This occupies – with the Dream Syndicate’s Medicine Show that same year – a case where a sophomore album is just as good if not better than the debut, but has widely been decreed by some unknown committee at some unknown time that people will know these albums are worse. Debut album bias; it’s first, therefore more influential, therefore it’s better. See also: David Bowie’s ”Heroes” universally recognized as worse than Low for similar reasons.
Not that this band was ever much to begin with in the first place: “Blister in the Sun” remains a really fun time to sing-along to and the climax of “Kiss Off” is one of the best climaxes to shout-along to, but the band’s instrumental ability mostly rested on the shoulders of Brian Ritchie’s melodic bass-lines. Meanwhile, Gordon Gano’s lyrics indicate he’s never set foot outside (which makes him appealing for the never-set-feet-outside crowd), and the band’s acoustic aesthetic is just that – a well-chosen aesthetic; a bedroom corner to run to when MTV took off that same year. And on Hallowed Ground, while they deliver nothing equal to that of “Blister” or “Kiss Off,” they get better, instrumentally speaking, by keeping that same aesthetic that made them relatable in the first place but broadening it by merging it with country. Cowpunk, so it’s called. Of course, the lack of either of those songs and the country sound (not the most appealing of sounds for most people) probably turned most people off.
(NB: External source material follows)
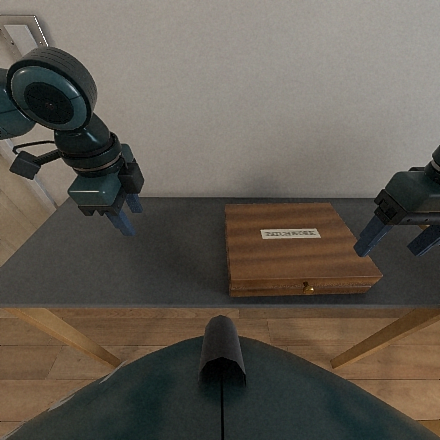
The highlights, in absolutely zero order: John Zorn’s (yes, that John Zorn) section during the otherwise unbearably stupid “Black Girls”; the really silly chanted rhyme of “I Hear the Rain” (“Gotta kill the pain”) before the band let what sounds like steel drums carry the melody and the acoustic chug carry the rhythm and they turn a silly chant into one that’s considerably less silly; the likeable melody (mostly Ritchie’s counter-melody, and the harmonica texture) of closer “It’s Gonna Rain” ; the bass-line of the title track (there Ritchie goes again, being the MVP) and the twinkling piano keyboard underneath the wordless hook. Elsewhere, both “Country Death Song” and “Jesus Walking on the Water” which would be – even without Ritchie’s bass-lines – likeable gems that wouldn’t have sounded misplaced on Anthology of American Folk Music (the former especially, reminds me of Buell Kazee, if only for the lyrics). Finally, “Never Tell” starts shakily, with the forced rhyme of “Hey, sister, have you heard / Some people stand like trees without a word” but follows it up with one of the bands’ most accomplished compositions, even if the song gets wearying over its 7 minute playtime (and speaking of John Zorn, does anyone get Zorn vibes at the sudden DYNAMIC SHIFT at the 3:42 mark?)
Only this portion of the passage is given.